Had a look at the P&S questions reference thread: https://www.physicsforums.com/showthread.php?t=400073 , and it seems no-one has asked about this derivation before, so either I'm missing something, overthinking it, or any explanations might be useful to others for future reference. Cheers!

 

[p-brane]

$${p^0} = {E_{\bf{p}}}\left( \lambda \right) = \sqrt {{{\left| {\bf{p}} \right|}^2} + m_\lambda ^2} \,\, \Rightarrow \,\,\,{E_{\bf{p}}}\left( \lambda \right){p^0} - E_{\bf{p}}^2\left( \lambda \right) = {\left( {{p^0}} \right)^2} - {\left| {\bf{p}} \right|^2} - m_\lambda ^2 = {p^2} - m_\lambda ^2$$

 

[Fysicus]

Hey p-brane, thanks for the reply.

So implicit in the first steps you make there is that at the pole region only:

p^{0} \rightarrow E_{\textbf{p}}
​

Basically you can argue 'backwards' and reinterpret E_{\textbf{p}}p^{0} where instead:

E_{\textbf{p}} \rightarrow p_{0}?
​

Or to write it another way,

2E_{\textbf{p}}(p^{0}-E_{\textbf{p}}) \rightarrow (p^{0}+E_{\textbf{p}})(p^{0}-E_{\textbf{p}})
​

Cheers!

 

[p-brane]

they state " the denominator is just that [as]p^2 - m^2_{\lambda} " . I can't see why this is the case - yes, the pole in p^{0} is in the same location as one of the poles in p^2 - m^2_{\lambda}

7.36 is a "sum over singularities" indexed by λ. If the masses are those of one-particle states, the singularities are poles. If the masses are those of multiparticle states, the singularities are branch cuts. That's why I displayed the energy as a function of the index.

 

[Fysicus]

That's true, so just so I'm understanding it correctly a quick recap, thinking of the whole thing as a function in p^{0}:

We've got an expression which is a sum over poles in p^{0} - with positions determined by the energies E_{\textbf{p}} corresponding to given states \lambda_{\textbf{p}}.

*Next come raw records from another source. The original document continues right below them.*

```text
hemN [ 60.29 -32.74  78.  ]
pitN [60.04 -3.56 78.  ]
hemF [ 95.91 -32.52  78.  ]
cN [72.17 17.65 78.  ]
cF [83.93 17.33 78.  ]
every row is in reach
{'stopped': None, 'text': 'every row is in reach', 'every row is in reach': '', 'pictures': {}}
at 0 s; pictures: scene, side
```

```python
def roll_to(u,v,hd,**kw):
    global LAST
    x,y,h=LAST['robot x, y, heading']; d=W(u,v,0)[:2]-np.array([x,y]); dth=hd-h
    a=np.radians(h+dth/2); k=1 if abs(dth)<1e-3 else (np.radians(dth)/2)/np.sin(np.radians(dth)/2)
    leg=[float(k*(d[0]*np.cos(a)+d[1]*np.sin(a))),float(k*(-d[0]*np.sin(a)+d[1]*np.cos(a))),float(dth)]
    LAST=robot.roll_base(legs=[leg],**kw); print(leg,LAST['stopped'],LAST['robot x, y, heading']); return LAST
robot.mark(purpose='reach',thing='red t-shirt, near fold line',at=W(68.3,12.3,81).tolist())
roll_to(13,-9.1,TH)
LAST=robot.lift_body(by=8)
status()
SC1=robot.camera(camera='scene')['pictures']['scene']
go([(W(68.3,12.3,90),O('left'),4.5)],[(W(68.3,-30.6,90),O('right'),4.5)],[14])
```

Within this there's one isolated pole defining the one-particle state, then a branch cut beyond the 2 particle threshold which is basically like a continuum of 'poles' - and it's generally true that at the region of the isolated pole this relationship that the denominator equals p^{2}-m^{2}_{\lambda} holds as we may manipulate it as above, and furthermore that on the branch cut, at the point corresponding any given state \lambda_{\textbf{p}} it also holds as each point there will have the value of m_{\lambda} to keep it generally true.

However in the void for ('unphysical') values of p^{0} between the isolated pole and branch-cut, this statement about the denominator of 7.36 being p^{2}-m^{2}_{\lambda} is not true.

Thanks again!

 

[p-brane]

Within this there's one isolated pole defining the one-particle state…

By “isolated” is meant that there’s a gap between the mass m of any one-particle state and the mass of the lightest multiparticle state, which is the two-particle state with mass 2m. In other words, the mass of anyone particle state is isolated from the continuum of masses of multiparticle states.